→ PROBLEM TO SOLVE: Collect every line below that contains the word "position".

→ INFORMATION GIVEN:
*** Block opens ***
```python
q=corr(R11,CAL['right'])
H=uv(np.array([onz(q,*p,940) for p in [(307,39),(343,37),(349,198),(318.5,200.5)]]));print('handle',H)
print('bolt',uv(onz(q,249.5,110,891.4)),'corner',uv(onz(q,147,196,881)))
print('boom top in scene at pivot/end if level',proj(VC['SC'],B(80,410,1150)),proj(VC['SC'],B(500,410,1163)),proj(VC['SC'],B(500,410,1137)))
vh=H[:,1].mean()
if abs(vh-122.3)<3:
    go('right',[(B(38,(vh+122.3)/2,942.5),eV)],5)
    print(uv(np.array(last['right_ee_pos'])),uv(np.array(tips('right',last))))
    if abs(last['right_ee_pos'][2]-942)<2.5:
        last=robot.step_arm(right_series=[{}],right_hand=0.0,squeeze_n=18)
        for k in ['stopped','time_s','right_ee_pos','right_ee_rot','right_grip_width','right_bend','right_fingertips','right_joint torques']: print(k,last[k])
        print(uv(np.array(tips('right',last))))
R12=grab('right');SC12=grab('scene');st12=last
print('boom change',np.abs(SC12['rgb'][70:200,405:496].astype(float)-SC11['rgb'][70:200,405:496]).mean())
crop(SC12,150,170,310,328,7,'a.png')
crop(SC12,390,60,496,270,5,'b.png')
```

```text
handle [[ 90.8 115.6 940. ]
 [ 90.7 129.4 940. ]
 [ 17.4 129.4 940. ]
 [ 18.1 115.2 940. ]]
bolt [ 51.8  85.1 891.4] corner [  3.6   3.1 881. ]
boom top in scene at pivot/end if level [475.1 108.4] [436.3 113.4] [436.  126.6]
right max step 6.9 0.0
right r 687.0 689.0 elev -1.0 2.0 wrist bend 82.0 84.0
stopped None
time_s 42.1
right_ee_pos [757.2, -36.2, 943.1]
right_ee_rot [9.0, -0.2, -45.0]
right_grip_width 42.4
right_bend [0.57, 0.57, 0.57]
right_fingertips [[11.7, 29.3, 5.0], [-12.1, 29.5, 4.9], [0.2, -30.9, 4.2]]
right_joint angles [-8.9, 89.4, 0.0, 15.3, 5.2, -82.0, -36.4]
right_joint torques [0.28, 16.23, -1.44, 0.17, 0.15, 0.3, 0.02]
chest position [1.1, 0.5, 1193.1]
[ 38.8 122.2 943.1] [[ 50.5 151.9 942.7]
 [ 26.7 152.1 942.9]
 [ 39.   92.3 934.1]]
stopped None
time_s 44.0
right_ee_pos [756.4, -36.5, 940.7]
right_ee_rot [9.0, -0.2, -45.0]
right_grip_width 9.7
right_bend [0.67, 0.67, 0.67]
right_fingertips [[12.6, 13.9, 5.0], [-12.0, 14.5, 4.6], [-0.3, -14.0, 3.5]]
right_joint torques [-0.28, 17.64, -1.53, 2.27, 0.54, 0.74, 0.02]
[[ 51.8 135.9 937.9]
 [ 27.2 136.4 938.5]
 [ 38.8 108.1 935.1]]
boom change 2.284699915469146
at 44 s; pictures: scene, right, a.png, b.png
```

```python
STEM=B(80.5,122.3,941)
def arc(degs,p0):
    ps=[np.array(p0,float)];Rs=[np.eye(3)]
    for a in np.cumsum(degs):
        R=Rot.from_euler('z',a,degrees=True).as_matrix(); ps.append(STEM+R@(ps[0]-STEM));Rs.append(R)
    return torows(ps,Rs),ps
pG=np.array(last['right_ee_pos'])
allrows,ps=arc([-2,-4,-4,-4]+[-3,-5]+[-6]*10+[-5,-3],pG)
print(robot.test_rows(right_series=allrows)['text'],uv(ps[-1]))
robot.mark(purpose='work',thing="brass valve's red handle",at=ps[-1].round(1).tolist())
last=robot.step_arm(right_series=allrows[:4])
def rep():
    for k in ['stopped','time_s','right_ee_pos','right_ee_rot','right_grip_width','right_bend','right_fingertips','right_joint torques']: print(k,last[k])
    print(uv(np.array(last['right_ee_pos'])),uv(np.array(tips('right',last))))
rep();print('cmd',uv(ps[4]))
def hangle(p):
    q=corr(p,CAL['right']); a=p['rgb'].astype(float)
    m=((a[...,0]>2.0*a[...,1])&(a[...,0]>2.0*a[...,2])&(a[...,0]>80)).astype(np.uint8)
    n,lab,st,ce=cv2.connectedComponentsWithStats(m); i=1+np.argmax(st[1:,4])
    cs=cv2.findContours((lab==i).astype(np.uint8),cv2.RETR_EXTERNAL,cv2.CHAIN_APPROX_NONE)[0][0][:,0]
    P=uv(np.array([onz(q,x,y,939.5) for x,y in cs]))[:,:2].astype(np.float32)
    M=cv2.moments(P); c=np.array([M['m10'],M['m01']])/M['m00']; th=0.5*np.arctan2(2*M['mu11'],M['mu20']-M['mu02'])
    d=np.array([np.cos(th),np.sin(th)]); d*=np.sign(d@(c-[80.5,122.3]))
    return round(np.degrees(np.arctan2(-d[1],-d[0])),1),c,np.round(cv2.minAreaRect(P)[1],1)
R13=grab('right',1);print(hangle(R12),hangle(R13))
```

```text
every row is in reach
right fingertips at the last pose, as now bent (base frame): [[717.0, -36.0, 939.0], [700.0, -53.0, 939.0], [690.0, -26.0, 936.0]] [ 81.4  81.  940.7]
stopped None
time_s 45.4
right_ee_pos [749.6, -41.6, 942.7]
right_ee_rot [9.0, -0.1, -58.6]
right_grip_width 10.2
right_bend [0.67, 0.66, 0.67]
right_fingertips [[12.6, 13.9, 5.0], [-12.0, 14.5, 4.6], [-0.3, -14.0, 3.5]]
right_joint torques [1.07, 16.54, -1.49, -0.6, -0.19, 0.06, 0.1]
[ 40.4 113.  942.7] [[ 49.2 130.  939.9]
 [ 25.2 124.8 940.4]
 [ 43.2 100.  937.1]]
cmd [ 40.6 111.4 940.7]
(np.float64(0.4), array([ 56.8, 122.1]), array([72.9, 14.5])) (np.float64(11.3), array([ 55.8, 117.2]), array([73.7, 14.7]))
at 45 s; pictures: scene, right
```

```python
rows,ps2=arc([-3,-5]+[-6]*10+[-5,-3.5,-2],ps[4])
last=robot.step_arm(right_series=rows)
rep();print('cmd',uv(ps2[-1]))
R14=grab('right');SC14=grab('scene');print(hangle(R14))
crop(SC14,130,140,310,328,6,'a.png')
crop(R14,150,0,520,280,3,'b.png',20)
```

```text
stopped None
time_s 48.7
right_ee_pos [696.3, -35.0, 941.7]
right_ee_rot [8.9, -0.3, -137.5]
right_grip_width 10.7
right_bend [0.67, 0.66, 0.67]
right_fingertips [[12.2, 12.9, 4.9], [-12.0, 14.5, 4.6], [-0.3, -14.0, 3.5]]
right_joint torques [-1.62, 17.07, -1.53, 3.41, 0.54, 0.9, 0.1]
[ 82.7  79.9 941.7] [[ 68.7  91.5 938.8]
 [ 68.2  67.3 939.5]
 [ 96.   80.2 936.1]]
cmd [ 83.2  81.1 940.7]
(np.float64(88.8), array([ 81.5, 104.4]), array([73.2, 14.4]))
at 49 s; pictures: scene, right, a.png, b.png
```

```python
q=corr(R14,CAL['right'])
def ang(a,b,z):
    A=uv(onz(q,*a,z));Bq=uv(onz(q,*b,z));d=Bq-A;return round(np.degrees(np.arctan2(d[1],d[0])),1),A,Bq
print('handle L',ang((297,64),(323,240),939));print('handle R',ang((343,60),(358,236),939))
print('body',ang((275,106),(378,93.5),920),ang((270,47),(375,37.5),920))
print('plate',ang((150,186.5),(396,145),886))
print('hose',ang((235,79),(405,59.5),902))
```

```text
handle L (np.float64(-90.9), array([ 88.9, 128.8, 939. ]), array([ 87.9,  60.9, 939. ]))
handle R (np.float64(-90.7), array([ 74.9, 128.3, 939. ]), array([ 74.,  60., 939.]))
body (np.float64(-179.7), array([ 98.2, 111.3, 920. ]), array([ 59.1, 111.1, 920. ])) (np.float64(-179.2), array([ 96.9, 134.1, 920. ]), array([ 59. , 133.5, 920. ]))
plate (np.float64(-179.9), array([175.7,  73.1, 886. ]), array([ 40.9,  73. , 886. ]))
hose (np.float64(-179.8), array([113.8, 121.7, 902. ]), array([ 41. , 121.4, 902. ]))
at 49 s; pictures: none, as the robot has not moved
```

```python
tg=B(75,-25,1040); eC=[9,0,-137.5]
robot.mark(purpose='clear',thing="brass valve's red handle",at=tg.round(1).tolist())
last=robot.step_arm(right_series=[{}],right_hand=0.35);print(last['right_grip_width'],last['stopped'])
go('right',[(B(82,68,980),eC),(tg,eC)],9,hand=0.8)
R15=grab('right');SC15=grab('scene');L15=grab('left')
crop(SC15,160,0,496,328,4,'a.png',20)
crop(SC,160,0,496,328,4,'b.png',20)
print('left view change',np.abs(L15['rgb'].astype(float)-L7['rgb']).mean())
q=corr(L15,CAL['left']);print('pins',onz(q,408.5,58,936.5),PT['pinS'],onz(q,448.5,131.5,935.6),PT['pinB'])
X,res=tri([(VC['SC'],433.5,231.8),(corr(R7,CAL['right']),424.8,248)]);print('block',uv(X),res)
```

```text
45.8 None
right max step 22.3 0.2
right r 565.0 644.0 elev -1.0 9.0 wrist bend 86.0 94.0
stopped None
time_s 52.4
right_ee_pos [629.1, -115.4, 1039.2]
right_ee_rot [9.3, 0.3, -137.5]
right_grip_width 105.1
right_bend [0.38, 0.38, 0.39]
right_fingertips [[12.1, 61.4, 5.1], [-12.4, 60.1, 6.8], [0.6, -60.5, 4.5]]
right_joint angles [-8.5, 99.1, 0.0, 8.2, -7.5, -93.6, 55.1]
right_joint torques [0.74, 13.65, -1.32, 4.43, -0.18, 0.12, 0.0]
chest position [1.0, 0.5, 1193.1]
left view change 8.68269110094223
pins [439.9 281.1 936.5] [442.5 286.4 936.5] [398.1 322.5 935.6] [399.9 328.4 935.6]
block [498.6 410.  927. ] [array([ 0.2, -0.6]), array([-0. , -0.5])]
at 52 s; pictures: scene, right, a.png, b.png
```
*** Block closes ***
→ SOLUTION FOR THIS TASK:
chest position [1.1, 0.5, 1193.1]
chest position [1.0, 0.5, 1193.1]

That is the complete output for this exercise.